Project Curacao Operational

Project Curacao
Open Project Curacao Box Right Before Deployment

Project Curacao has now been down in the Caribbean for two weeks now.  We’ve had some issues but they have been resolved.  We are writing an article for MagPi magazine describing all of our issues with the box and the wind turbine.  Major points are:

1) Minor problems with the box and shipment.  Loose grounds, unplugged sensors (looks like the TSA picked up the box by the outside temperature sensor).  No problem at all with the TSA.  We put in a letter in the box describing the project and copies of articles we had written and it went through with no problems.

Pre-installation Checkout


2) The special hardware to mount the box to the tower did not fit.  We had to strap it to the tower and orient the solar panels perpendicular to the ground.  

Mounting Platform
Installation
Installed Project Curacao

 




3) Lower solar power than design.  The strapping on the side of the tower would work in Idaho (45 degrees latitude) but gives very little power in Curacao (12 degrees latitude).  The problem with this was not with the Raspberry Pi.  It was with the Battery Watchdog Arduino.  We adjusted the run time of the Pi with the Arduino to fit the available power.  However, the Arduino is meant to run 100% of the time and the behavior of the Arduino is ill-defined in very low battery conditions.  It would glitch the real time clock which gave some very random behavior. 

We fixed this by moving the box down off the tower and onto the roof until we get a new mounting platform.

 
Arduino Control Screen

Note on the RasPiConnect  (www.milocreek.com) screen above you can see the Arduino battery voltage going down and down and down until we turned it off for a few days and moved it to the roof.

Here is a picture from the box’s new location (again from RasPiConnect):

Camera Subsystem Control Screen


Here is a picture of the box in it’s new happy place.

 
Relaxing in the Caribbean – but with Power



4) The wind turbine worked as predicted by our models.   We switched on the turbine at night to provide a trickle charge to the main computer.

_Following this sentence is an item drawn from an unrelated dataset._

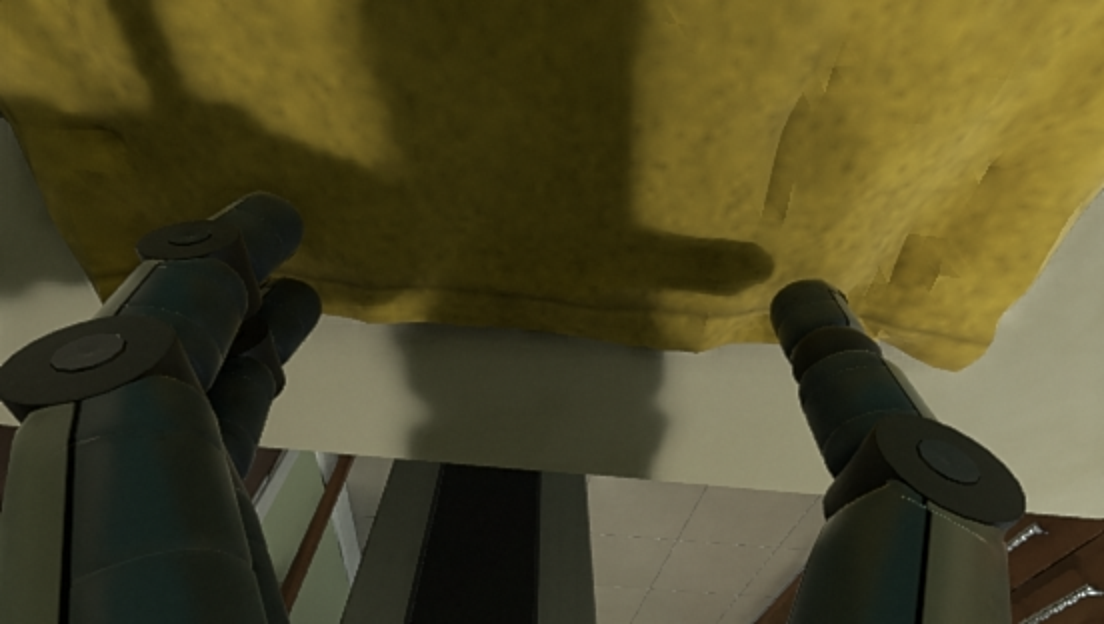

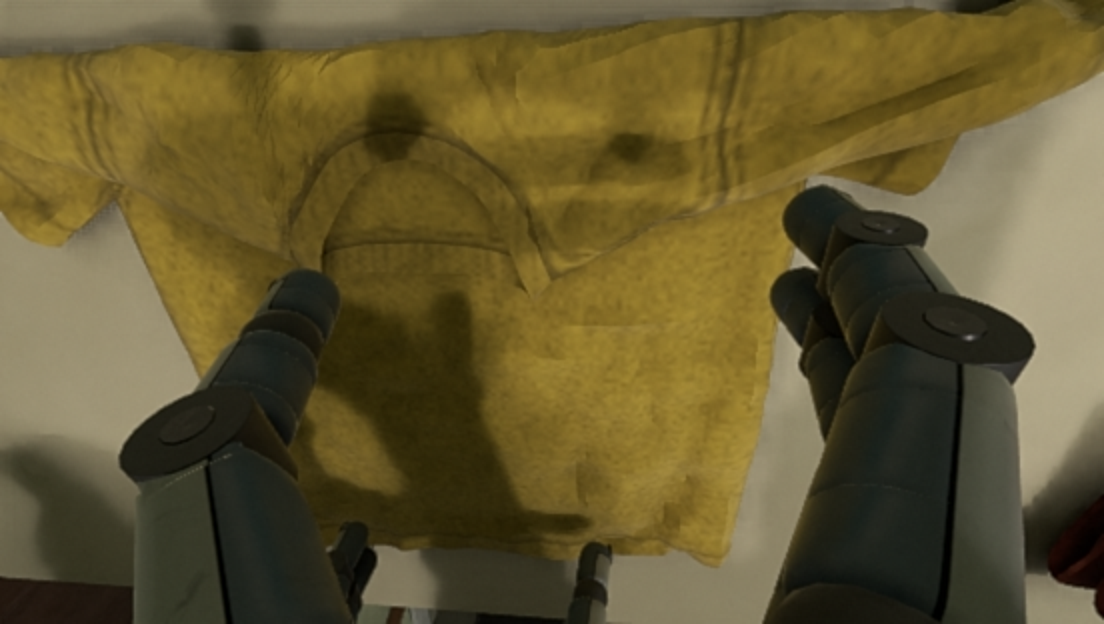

We got about 60 – 90ma of current at 15MPH.  No where close to the 200-300ma it takes to run the Pi.  However, a wind storm came through and destroyed the turbine about a week after installation.  Note that the turbine popped out of the stand and throughly destroyed itself.  We think that is was a sympathetic vibration with a particular wind speed (much like the “Galloping Gertie” Tacoma Narrows bridge) since we observed that the stand was flexing in the wind.  We will either prevent the next turbine from popping out or stiffen the stand to prevent the flexing or possibly both.

Destroyed Wind Turbine


We plan to replace the turbine and get a new mounting platform for our September 2014 maintenance trip to Curacao.